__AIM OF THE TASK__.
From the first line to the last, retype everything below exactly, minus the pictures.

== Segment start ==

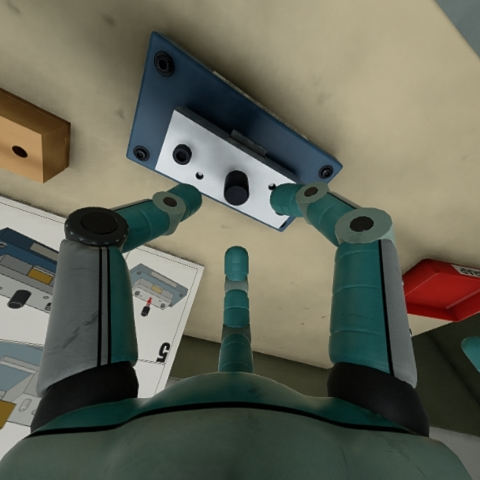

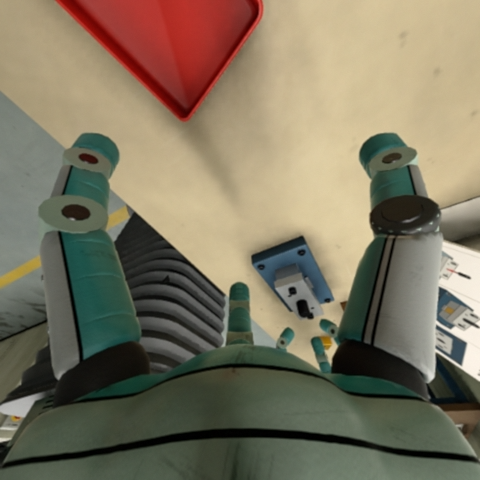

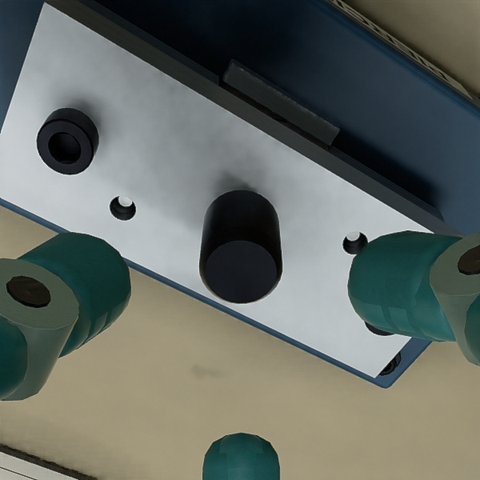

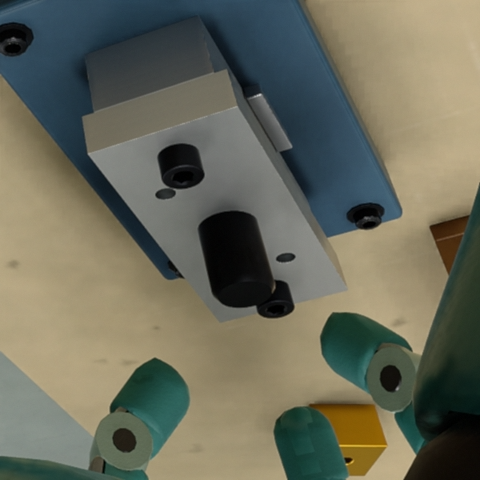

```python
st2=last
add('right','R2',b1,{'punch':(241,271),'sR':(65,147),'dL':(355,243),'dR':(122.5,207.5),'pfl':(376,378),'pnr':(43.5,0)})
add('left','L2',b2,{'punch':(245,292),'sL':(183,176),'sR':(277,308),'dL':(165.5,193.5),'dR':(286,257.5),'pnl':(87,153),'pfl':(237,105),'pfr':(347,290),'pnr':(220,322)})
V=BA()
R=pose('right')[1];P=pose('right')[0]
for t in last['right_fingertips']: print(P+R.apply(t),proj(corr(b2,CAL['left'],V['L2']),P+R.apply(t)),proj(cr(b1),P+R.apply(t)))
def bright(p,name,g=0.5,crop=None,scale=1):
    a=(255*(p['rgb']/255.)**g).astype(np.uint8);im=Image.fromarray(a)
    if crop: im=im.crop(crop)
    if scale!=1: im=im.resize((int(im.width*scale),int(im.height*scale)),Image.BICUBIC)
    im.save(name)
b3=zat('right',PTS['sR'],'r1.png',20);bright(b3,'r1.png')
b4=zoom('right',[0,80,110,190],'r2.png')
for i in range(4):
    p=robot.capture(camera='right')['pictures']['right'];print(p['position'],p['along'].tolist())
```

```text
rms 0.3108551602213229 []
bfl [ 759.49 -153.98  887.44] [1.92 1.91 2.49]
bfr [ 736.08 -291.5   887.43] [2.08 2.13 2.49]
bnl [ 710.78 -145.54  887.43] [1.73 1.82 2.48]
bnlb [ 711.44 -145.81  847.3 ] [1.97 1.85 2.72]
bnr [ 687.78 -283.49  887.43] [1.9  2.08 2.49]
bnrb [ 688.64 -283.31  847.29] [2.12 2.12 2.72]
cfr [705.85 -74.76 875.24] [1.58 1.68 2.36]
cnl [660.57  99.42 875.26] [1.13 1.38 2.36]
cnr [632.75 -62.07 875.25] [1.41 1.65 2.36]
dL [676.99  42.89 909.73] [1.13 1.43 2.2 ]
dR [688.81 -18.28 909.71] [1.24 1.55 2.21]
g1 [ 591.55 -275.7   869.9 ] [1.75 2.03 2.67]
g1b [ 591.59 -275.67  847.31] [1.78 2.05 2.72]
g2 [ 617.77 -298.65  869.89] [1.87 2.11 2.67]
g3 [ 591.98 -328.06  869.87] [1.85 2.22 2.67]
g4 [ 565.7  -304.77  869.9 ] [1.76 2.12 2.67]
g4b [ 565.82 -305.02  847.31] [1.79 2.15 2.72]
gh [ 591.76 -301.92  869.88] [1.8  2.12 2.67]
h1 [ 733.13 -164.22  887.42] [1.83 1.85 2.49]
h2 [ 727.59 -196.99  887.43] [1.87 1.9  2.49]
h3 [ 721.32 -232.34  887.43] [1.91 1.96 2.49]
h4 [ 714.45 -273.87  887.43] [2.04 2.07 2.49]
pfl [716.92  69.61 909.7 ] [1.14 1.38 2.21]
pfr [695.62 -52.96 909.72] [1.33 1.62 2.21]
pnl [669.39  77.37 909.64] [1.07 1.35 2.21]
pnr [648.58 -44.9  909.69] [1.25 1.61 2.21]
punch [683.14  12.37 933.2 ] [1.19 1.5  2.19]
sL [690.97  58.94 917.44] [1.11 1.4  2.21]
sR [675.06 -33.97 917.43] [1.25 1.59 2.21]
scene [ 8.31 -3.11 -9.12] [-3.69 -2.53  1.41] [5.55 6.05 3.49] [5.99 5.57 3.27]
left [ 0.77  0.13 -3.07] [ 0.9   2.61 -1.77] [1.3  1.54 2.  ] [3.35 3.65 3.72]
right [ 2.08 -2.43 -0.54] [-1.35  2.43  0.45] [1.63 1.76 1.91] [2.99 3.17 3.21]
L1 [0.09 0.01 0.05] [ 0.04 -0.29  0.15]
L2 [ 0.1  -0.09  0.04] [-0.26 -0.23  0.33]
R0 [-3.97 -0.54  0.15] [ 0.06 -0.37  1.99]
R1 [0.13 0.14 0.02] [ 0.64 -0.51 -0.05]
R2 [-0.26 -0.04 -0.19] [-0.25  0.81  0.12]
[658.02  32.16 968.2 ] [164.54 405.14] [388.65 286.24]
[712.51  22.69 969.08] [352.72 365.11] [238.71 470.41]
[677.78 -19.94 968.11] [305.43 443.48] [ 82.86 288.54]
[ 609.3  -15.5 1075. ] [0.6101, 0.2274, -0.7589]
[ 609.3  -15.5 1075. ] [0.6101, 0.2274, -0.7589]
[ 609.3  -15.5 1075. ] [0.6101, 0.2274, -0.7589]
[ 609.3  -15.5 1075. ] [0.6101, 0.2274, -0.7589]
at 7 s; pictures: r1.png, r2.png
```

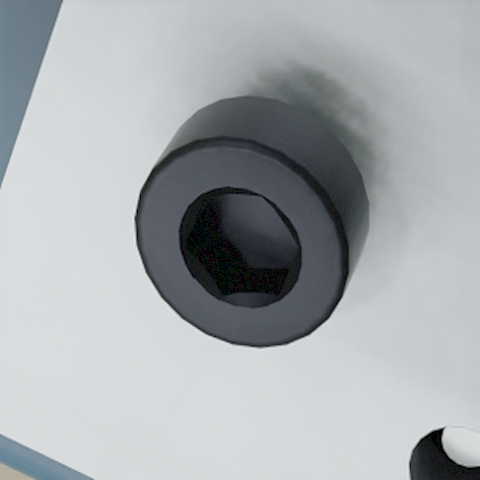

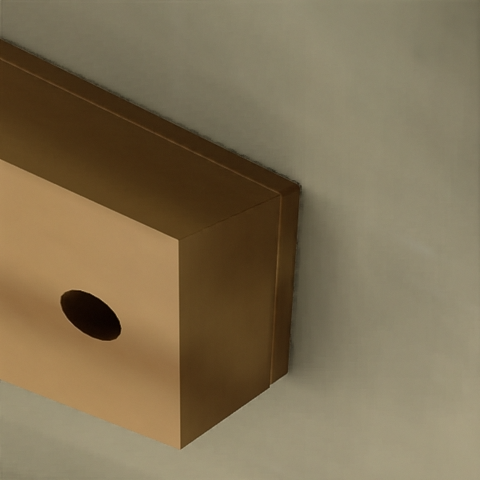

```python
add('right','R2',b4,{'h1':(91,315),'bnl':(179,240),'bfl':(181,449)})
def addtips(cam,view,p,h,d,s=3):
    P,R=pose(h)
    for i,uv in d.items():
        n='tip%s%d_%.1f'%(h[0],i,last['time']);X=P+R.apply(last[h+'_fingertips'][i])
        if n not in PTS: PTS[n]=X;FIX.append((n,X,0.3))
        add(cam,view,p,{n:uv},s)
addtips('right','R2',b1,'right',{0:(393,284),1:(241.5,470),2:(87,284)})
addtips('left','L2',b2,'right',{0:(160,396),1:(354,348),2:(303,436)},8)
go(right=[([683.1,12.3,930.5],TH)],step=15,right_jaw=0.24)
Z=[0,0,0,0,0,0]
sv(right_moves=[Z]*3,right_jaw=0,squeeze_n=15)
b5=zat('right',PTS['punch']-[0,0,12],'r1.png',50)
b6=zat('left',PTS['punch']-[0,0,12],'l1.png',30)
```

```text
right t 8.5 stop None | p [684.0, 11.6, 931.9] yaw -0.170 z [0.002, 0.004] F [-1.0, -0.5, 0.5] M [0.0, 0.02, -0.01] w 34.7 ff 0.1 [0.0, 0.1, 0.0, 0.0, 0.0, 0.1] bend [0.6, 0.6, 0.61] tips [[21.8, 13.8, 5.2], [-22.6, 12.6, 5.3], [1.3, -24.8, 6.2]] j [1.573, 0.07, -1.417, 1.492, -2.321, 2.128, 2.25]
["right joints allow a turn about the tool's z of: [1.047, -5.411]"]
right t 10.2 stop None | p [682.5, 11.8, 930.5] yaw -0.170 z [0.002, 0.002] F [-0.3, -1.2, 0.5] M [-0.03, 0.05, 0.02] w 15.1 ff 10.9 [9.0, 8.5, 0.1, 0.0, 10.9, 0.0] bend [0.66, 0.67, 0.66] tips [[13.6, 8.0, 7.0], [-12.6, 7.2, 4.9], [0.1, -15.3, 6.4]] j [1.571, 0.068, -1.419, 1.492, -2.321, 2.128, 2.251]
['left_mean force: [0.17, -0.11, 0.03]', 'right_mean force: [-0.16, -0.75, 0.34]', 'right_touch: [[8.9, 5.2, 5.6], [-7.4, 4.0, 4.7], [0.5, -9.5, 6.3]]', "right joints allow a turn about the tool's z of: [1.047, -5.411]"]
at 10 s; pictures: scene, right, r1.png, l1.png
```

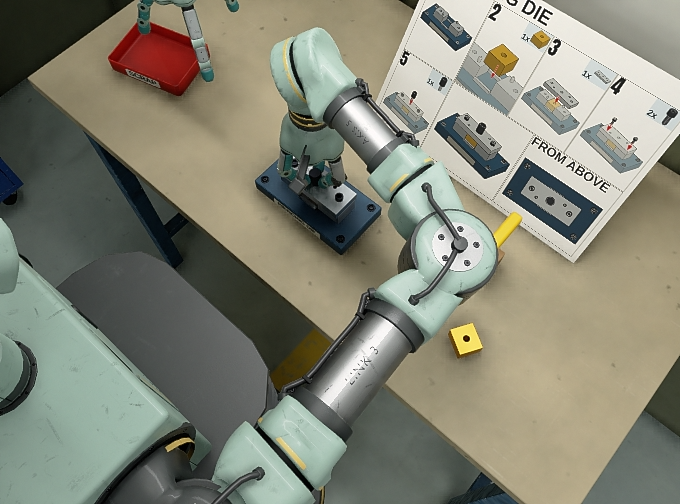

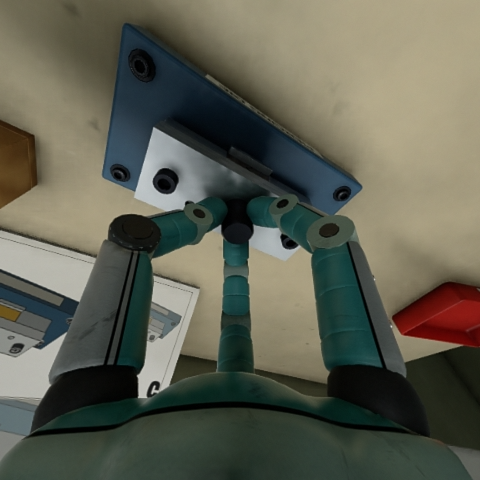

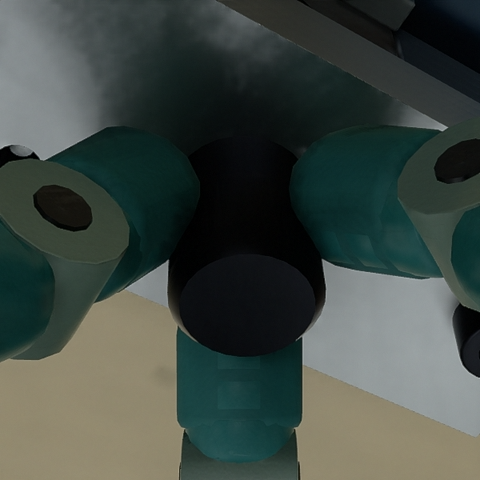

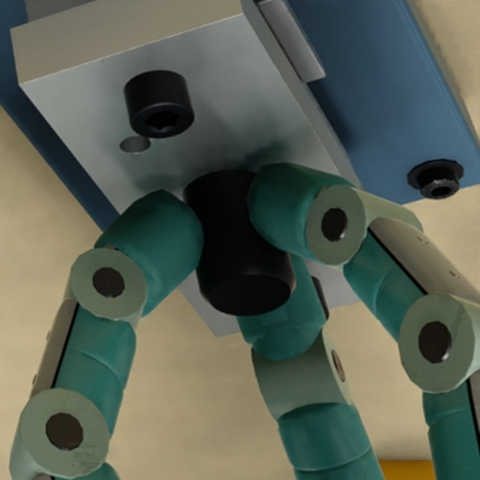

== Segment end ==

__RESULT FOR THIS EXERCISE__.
```python
st2=last
add('right','R2',b1,{'punch':(241,271),'sR':(65,147),'dL':(355,243),'dR':(122.5,207.5),'pfl':(376,378),'pnr':(43.5,0)})
add('left','L2',b2,{'punch':(245,292),'sL':(183,176),'sR':(277,308),'dL':(165.5,193.5),'dR':(286,257.5),'pnl':(87,153),'pfl':(237,105),'pfr':(347,290),'pnr':(220,322)})
V=BA()
R=pose('right')[1];P=pose('right')[0]
for t in last['right_fingertips']: print(P+R.apply(t),proj(corr(b2,CAL['left'],V['L2']),P+R.apply(t)),proj(cr(b1),P+R.apply(t)))
def bright(p,name,g=0.5,crop=None,scale=1):
    a=(255*(p['rgb']/255.)**g).astype(np.uint8);im=Image.fromarray(a)
    if crop: im=im.crop(crop)
    if scale!=1: im=im.resize((int(im.width*scale),int(im.height*scale)),Image.BICUBIC)
    im.save(name)
b3=zat('right',PTS['sR'],'r1.png',20);bright(b3,'r1.png')
b4=zoom('right',[0,80,110,190],'r2.png')
for i in range(4):
    p=robot.capture(camera='right')['pictures']['right'];print(p['position'],p['along'].tolist())
```

```text
rms 0.3108551602213229 []
bfl [ 759.49 -153.98  887.44] [1.92 1.91 2.49]
bfr [ 736.08 -291.5   887.43] [2.08 2.13 2.49]
bnl [ 710.78 -145.54  887.43] [1.73 1.82 2.48]
bnlb [ 711.44 -145.81  847.3 ] [1.97 1.85 2.72]
bnr [ 687.78 -283.49  887.43] [1.9  2.08 2.49]
bnrb [ 688.64 -283.31  847.29] [2.12 2.12 2.72]
cfr [705.85 -74.76 875.24] [1.58 1.68 2.36]
cnl [660.57  99.42 875.26] [1.13 1.38 2.36]
cnr [632.75 -62.07 875.25] [1.41 1.65 2.36]
dL [676.99  42.89 909.73] [1.13 1.43 2.2 ]
dR [688.81 -18.28 909.71] [1.24 1.55 2.21]
g1 [ 591.55 -275.7   869.9 ] [1.75 2.03 2.67]
g1b [ 591.59 -275.67  847.31] [1.78 2.05 2.72]
g2 [ 617.77 -298.65  869.89] [1.87 2.11 2.67]
g3 [ 591.98 -328.06  869.87] [1.85 2.22 2.67]
g4 [ 565.7  -304.77  869.9 ] [1.76 2.12 2.67]
g4b [ 565.82 -305.02  847.31] [1.79 2.15 2.72]
gh [ 591.76 -301.92  869.88] [1.8  2.12 2.67]
h1 [ 733.13 -164.22  887.42] [1.83 1.85 2.49]
h2 [ 727.59 -196.99  887.43] [1.87 1.9  2.49]
h3 [ 721.32 -232.34  887.43] [1.91 1.96 2.49]
h4 [ 714.45 -273.87  887.43] [2.04 2.07 2.49]
pfl [716.92  69.61 909.7 ] [1.14 1.38 2.21]
pfr [695.62 -52.96 909.72] [1.33 1.62 2.21]
pnl [669.39  77.37 909.64] [1.07 1.35 2.21]
pnr [648.58 -44.9  909.69] [1.25 1.61 2.21]
punch [683.14  12.37 933.2 ] [1.19 1.5  2.19]
sL [690.97  58.94 917.44] [1.11 1.4  2.21]
sR [675.06 -33.97 917.43] [1.25 1.59 2.21]
scene [ 8.31 -3.11 -9.12] [-3.69 -2.53  1.41] [5.55 6.05 3.49] [5.99 5.57 3.27]
left [ 0.77  0.13 -3.07] [ 0.9   2.61 -1.77] [1.3  1.54 2.  ] [3.35 3.65 3.72]
right [ 2.08 -2.43 -0.54] [-1.35  2.43  0.45] [1.63 1.76 1.91] [2.99 3.17 3.21]
L1 [0.09 0.01 0.05] [ 0.04 -0.29  0.15]
L2 [ 0.1  -0.09  0.04] [-0.26 -0.23  0.33]
R0 [-3.97 -0.54  0.15] [ 0.06 -0.37  1.99]
R1 [0.13 0.14 0.02] [ 0.64 -0.51 -0.05]
R2 [-0.26 -0.04 -0.19] [-0.25  0.81  0.12]
[658.02  32.16 968.2 ] [164.54 405.14] [388.65 286.24]
[712.51  22.69 969.08] [352.72 365.11] [238.71 470.41]
[677.78 -19.94 968.11] [305.43 443.48] [ 82.86 288.54]
[ 609.3  -15.5 1075. ] [0.6101, 0.2274, -0.7589]
[ 609.3  -15.5 1075. ] [0.6101, 0.2274, -0.7589]
[ 609.3  -15.5 1075. ] [0.6101, 0.2274, -0.7589]
[ 609.3  -15.5 1075. ] [0.6101, 0.2274, -0.7589]
at 7 s; pictures: r1.png, r2.png
```



```python
add('right','R2',b4,{'h1':(91,315),'bnl':(179,240),'bfl':(181,449)})
def addtips(cam,view,p,h,d,s=3):
    P,R=pose(h)
    for i,uv in d.items():
        n='tip%s%d_%.1f'%(h[0],i,last['time']);X=P+R.apply(last[h+'_fingertips'][i])
        if n not in PTS: PTS[n]=X;FIX.append((n,X,0.3))
        add(cam,view,p,{n:uv},s)
addtips('right','R2',b1,'right',{0:(393,284),1:(241.5,470),2:(87,284)})
addtips('left','L2',b2,'right',{0:(160,396),1:(354,348),2:(303,436)},8)
go(right=[([683.1,12.3,930.5],TH)],step=15,right_jaw=0.24)
Z=[0,0,0,0,0,0]
sv(right_moves=[Z]*3,right_jaw=0,squeeze_n=15)
b5=zat('right',PTS['punch']-[0,0,12],'r1.png',50)
b6=zat('left',PTS['punch']-[0,0,12],'l1.png',30)
```

```text
right t 8.5 stop None | p [684.0, 11.6, 931.9] yaw -0.170 z [0.002, 0.004] F [-1.0, -0.5, 0.5] M [0.0, 0.02, -0.01] w 34.7 ff 0.1 [0.0, 0.1, 0.0, 0.0, 0.0, 0.1] bend [0.6, 0.6, 0.61] tips [[21.8, 13.8, 5.2], [-22.6, 12.6, 5.3], [1.3, -24.8, 6.2]] j [1.573, 0.07, -1.417, 1.492, -2.321, 2.128, 2.25]
["right joints allow a turn about the tool's z of: [1.047, -5.411]"]
right t 10.2 stop None | p [682.5, 11.8, 930.5] yaw -0.170 z [0.002, 0.002] F [-0.3, -1.2, 0.5] M [-0.03, 0.05, 0.02] w 15.1 ff 10.9 [9.0, 8.5, 0.1, 0.0, 10.9, 0.0] bend [0.66, 0.67, 0.66] tips [[13.6, 8.0, 7.0], [-12.6, 7.2, 4.9], [0.1, -15.3, 6.4]] j [1.571, 0.068, -1.419, 1.492, -2.321, 2.128, 2.251]
['left_mean force: [0.17, -0.11, 0.03]', 'right_mean force: [-0.16, -0.75, 0.34]', 'right_touch: [[8.9, 5.2, 5.6], [-7.4, 4.0, 4.7], [0.5, -9.5, 6.3]]', "right joints allow a turn about the tool's z of: [1.047, -5.411]"]
at 10 s; pictures: scene, right, r1.png, l1.png
```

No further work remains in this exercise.